Par un mémoire enregistré le 8 octobre 2019, le préfet de l'Ain conclut au rejet de la requête.
Il soutient qu'aucun des moyens soulevés n'est fondé.
M. et Mme C... ont été admis au bénéfice de l'aide juridictionnelle totale par une décision du bureau d'aide juridictionnelle du 28 mai 2019.

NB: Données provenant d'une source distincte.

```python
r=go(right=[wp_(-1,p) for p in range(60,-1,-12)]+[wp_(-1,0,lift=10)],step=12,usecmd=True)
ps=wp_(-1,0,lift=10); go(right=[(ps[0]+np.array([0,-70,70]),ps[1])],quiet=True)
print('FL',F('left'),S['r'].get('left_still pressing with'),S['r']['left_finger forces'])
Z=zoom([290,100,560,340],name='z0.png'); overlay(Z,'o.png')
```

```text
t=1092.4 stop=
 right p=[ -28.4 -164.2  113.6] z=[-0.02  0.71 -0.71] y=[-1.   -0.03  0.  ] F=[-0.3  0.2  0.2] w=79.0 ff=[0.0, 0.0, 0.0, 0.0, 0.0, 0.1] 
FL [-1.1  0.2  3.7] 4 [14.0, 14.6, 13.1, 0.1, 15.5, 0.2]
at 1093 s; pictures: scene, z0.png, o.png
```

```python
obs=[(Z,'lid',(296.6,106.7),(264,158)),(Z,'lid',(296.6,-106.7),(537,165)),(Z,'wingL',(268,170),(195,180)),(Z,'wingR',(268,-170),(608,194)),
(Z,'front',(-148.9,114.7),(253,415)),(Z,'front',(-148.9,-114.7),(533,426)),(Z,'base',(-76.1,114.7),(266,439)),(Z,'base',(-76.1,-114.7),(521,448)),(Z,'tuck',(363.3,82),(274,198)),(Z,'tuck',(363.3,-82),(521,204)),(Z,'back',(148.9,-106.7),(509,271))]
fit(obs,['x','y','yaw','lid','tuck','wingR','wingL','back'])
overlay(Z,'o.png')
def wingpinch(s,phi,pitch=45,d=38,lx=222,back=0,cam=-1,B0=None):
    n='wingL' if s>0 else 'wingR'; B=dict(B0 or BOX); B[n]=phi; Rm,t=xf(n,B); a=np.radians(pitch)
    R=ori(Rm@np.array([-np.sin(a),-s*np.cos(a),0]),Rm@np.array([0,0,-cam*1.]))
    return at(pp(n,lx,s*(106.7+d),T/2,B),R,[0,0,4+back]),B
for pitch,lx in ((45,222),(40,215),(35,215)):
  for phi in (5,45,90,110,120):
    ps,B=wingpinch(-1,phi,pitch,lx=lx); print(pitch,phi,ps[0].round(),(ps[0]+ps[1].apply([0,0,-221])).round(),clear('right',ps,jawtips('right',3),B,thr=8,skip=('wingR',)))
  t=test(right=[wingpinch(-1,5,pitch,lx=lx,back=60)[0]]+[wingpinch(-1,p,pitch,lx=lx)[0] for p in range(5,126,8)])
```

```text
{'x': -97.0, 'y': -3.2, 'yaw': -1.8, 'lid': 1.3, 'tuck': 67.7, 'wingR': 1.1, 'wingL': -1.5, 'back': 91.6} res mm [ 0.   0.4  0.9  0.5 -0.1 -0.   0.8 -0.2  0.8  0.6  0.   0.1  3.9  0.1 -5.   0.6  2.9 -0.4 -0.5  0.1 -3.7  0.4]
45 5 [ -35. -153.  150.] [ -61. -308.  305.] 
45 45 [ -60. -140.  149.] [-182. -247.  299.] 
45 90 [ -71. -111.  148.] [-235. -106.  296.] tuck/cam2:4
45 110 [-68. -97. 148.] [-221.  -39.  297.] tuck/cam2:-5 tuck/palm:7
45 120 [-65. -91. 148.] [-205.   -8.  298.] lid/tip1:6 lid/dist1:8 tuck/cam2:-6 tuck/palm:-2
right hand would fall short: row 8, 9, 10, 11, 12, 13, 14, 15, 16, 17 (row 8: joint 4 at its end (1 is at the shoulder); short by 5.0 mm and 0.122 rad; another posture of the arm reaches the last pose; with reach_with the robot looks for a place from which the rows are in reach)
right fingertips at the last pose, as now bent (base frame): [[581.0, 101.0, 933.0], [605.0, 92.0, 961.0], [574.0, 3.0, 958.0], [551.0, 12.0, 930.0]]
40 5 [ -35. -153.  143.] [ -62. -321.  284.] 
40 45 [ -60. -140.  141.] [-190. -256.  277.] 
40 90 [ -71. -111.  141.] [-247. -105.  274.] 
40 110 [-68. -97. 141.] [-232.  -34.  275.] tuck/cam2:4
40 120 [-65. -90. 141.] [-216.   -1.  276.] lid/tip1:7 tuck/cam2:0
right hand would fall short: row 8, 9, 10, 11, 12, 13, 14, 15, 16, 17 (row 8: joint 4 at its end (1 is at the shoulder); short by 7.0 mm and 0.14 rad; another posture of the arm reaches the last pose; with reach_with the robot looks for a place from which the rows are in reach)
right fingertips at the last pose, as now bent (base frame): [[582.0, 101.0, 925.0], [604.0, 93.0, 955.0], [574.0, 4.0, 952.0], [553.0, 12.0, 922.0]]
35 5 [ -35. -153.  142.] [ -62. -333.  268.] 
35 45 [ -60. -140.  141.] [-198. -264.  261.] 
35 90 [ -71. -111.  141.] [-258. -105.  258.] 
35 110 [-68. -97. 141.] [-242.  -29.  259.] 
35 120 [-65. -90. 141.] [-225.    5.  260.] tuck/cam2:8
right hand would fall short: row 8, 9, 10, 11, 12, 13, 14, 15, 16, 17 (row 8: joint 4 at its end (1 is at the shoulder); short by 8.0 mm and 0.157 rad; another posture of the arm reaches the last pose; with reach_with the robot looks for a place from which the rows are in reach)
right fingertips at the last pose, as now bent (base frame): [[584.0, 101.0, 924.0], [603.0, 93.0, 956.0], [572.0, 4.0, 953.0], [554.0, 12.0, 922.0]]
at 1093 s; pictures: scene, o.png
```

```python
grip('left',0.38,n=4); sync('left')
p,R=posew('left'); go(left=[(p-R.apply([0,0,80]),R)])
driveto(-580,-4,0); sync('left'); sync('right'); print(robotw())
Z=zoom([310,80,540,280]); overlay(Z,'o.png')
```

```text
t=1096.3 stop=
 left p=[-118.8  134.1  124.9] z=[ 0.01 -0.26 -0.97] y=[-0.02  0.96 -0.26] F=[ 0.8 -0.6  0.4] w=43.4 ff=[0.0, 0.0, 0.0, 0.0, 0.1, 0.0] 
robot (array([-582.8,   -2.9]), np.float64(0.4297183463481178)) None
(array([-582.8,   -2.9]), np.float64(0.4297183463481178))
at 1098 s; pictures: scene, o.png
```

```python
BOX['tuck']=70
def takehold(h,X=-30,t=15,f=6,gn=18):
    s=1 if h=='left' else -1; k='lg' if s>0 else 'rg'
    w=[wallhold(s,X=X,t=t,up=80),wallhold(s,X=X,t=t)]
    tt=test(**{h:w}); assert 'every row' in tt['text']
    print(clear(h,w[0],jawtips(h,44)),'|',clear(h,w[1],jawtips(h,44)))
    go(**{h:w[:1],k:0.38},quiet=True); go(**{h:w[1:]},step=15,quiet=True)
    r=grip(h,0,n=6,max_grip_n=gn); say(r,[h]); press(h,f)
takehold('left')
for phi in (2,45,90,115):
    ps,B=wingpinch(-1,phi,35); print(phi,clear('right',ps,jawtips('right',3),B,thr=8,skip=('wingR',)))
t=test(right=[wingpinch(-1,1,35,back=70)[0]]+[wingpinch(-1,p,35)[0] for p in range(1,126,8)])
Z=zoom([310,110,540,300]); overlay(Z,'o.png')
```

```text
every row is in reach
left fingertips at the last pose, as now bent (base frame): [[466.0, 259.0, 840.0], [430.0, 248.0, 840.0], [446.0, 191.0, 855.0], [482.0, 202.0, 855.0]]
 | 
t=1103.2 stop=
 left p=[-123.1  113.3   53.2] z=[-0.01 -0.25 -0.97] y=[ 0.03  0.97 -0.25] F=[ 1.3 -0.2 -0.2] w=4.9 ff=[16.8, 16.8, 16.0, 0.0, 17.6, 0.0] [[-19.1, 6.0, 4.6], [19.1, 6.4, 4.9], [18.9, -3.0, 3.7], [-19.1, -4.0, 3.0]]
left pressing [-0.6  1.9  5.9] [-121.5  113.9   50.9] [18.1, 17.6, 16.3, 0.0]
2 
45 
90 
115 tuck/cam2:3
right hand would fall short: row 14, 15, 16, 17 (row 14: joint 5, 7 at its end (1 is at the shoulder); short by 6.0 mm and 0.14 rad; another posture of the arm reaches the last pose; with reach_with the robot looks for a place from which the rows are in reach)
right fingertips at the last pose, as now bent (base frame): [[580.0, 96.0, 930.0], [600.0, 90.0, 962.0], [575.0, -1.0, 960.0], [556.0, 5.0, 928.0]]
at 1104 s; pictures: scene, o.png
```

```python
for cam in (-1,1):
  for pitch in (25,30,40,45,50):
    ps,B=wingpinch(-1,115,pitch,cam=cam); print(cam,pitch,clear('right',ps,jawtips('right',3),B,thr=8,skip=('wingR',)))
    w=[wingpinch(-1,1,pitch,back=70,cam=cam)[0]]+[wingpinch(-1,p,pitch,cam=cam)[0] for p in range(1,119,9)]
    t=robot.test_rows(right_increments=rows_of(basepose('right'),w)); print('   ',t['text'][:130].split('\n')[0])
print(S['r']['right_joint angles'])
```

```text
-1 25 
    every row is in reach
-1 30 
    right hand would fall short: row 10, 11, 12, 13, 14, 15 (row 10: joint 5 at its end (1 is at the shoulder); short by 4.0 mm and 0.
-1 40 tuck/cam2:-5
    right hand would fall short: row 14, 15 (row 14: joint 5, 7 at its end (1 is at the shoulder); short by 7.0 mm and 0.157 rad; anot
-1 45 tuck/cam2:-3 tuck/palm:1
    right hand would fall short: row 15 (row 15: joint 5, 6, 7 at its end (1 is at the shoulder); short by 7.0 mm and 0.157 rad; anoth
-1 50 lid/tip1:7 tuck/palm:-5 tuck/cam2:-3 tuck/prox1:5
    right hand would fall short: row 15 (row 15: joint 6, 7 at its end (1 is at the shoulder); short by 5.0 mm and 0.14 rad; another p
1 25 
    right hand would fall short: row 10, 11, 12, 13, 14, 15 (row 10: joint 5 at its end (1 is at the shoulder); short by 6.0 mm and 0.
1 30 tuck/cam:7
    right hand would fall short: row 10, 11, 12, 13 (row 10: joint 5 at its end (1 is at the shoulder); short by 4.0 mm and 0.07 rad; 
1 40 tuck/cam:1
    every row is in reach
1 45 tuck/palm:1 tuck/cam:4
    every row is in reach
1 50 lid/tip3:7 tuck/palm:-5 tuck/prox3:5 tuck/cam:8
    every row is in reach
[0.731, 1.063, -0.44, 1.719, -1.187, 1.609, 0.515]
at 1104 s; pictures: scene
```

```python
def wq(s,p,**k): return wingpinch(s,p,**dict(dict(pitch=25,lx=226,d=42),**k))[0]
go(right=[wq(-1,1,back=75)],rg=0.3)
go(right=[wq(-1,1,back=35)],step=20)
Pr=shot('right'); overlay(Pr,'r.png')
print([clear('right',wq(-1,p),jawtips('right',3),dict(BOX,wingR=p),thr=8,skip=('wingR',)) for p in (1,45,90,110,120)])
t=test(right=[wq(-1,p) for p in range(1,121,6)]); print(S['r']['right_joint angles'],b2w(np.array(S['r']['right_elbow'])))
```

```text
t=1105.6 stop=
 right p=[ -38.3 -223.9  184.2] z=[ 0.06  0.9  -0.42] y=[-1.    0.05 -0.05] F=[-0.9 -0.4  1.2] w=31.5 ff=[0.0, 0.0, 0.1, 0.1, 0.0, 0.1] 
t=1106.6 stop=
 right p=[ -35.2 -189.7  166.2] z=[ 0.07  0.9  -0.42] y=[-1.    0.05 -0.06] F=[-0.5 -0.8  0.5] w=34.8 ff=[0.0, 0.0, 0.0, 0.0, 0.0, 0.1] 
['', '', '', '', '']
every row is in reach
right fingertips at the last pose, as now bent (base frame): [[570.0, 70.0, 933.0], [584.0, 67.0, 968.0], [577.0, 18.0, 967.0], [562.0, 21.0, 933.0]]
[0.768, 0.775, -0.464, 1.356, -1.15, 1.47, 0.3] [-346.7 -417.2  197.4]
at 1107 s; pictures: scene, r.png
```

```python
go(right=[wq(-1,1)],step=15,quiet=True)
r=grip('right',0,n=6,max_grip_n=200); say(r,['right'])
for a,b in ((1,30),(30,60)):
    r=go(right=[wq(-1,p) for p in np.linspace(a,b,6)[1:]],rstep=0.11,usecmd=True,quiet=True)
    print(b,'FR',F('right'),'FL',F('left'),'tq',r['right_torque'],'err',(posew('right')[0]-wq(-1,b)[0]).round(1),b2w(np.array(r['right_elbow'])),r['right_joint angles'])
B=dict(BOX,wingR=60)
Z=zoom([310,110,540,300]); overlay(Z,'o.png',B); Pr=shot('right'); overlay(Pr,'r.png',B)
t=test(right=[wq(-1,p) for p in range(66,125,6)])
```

Vu les autres pièces du dossier ;
Vu :
- la convention européenne de sauvegarde des droits de l'homme et des libertés fondamentales ;
- le code de l'entrée et du séjour des étrangers et du droit d'asile ;
- la loi n° 91-647 du 10 juillet 1991 relative à l'aide juridique et le décret n° 91-1266 du 19 décembre 2011 pris pour son application ;
- le code de justice administrative ;
Le président de la formation de jugement ayant dispensé le rapporteur public, sur sa proposition, de prononcer des conclusions à l'audience ;
Les parties ayant été régulièrement averties du jour de l'audience ;
Après avoir entendu au cours de l'audience publique :
- le rapport de Mme I... H..., première conseillère,
- et les observations de Me B... pour M. et Mme C... ;
Et après avoir pris connaissance de la note en délibéré enregistrée le 25 octobre 2019, produite par le préfet de l'Ain ;
1. M. et Mme C... relèvent appel du jugement du 8 avril 2019 par lequel le magistrat désigné par le président du tribunal administratif de Lyon a rejeté leur demande d'annulation dirigée contre l'arrêté du 21 novembre 2018 du préfet de l'Ain qui leur a fait obligation de quitter le territoire français dans le délai de trente jours et a désigné le pays de renvoi en cas d'éloignement d'office.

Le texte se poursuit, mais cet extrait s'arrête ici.